RFR: Using backports for stabilization repositories

Jesper Wilhelmsson jwilhelm at openjdk.org
Wed Jun 28 15:37:59 UTC 2023


On Fri, 9 Jun 2023 04:30:05 GMT, David Holmes <dholmes at openjdk.org> wrote:

> When backporting to the release stabilization repository, as opposed to an update release repository, there is no specific backport approval process, but a particular issue may need specific approval due to the nature of the issue and which stage of rampdown we are in (e.g. late enhancements).

The approval processes is described in JEP 3 and in the section "The JDK Release Process". I've added a reference to that.

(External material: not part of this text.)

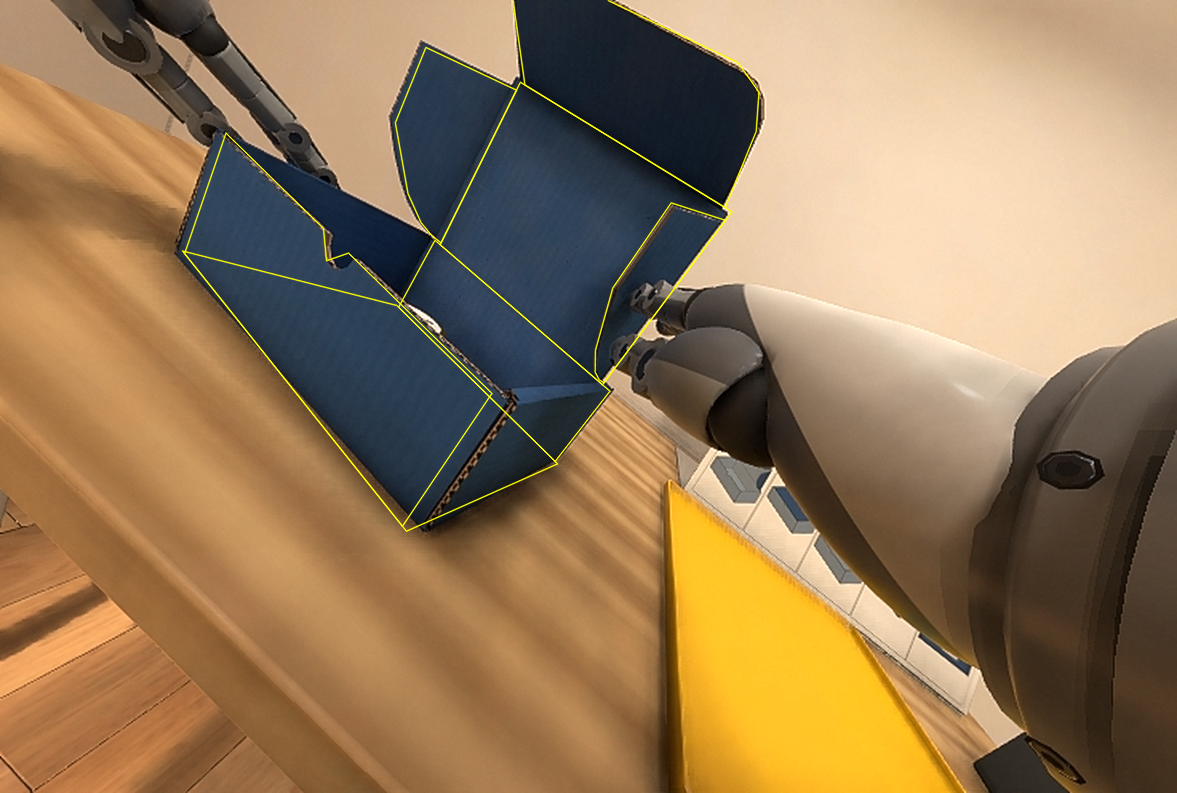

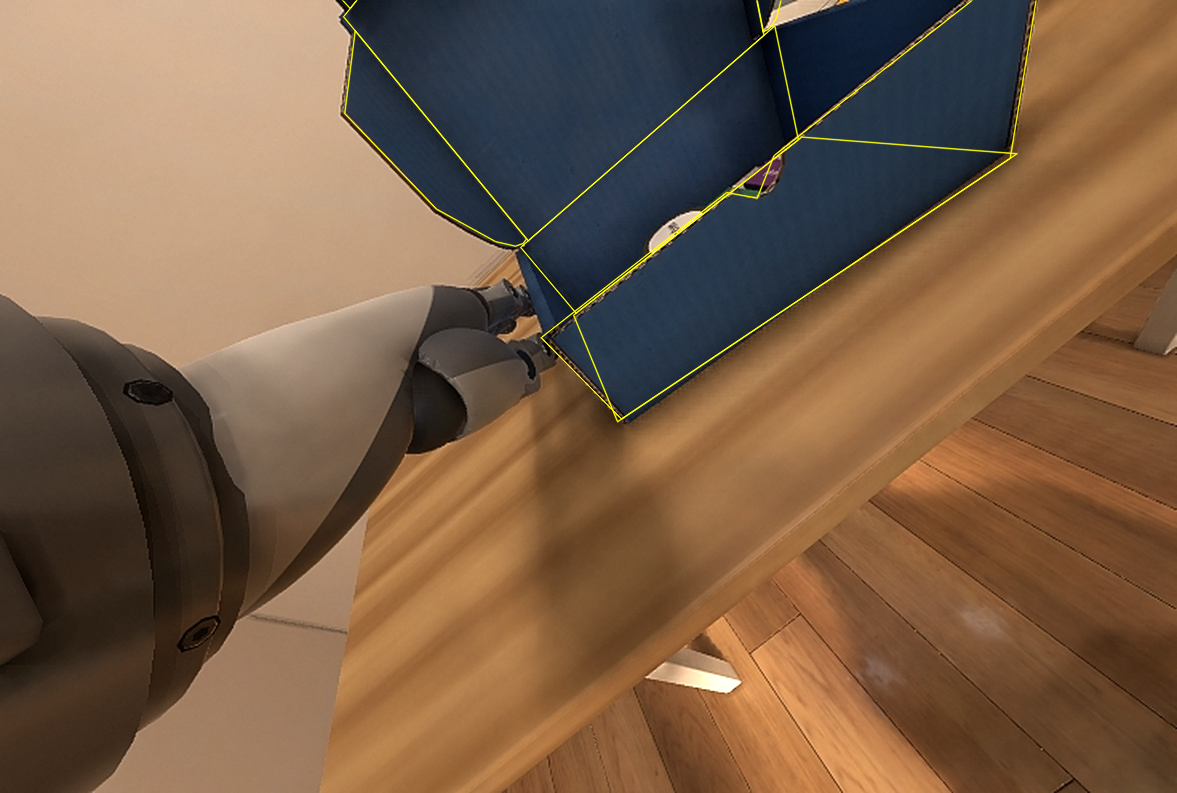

> If we have a candidate issue for the release stabilization repo, which we will have to push to mainline first, should we be marking the JBS issue somehow to show that the backport is intended to be done? With the old system we would keep an issue targeted to the older release in general and the forward-port would create the backport issue for the new release. With the new scheme the JBS issue should be targeted to the latest release and so you can't tell by looking at that if there is any intent to backport it.

The default assumption is that all bugfixes that are pushed to mainline during rampdown should be backported to the release in rampdown as well, so no extra work is needed to tag these. The things to tag are issues that should not be backported either because they are new in mainline (set Introduced in version to the mainline JDK version) or because they have been deferred out from the rampdown release and have the jdkN-deferred-yes label.
Wether this exact process works and all the details are still to be figured out. We'll see how this is formalized going forward.

I have created #108 to fix issues in this new policy.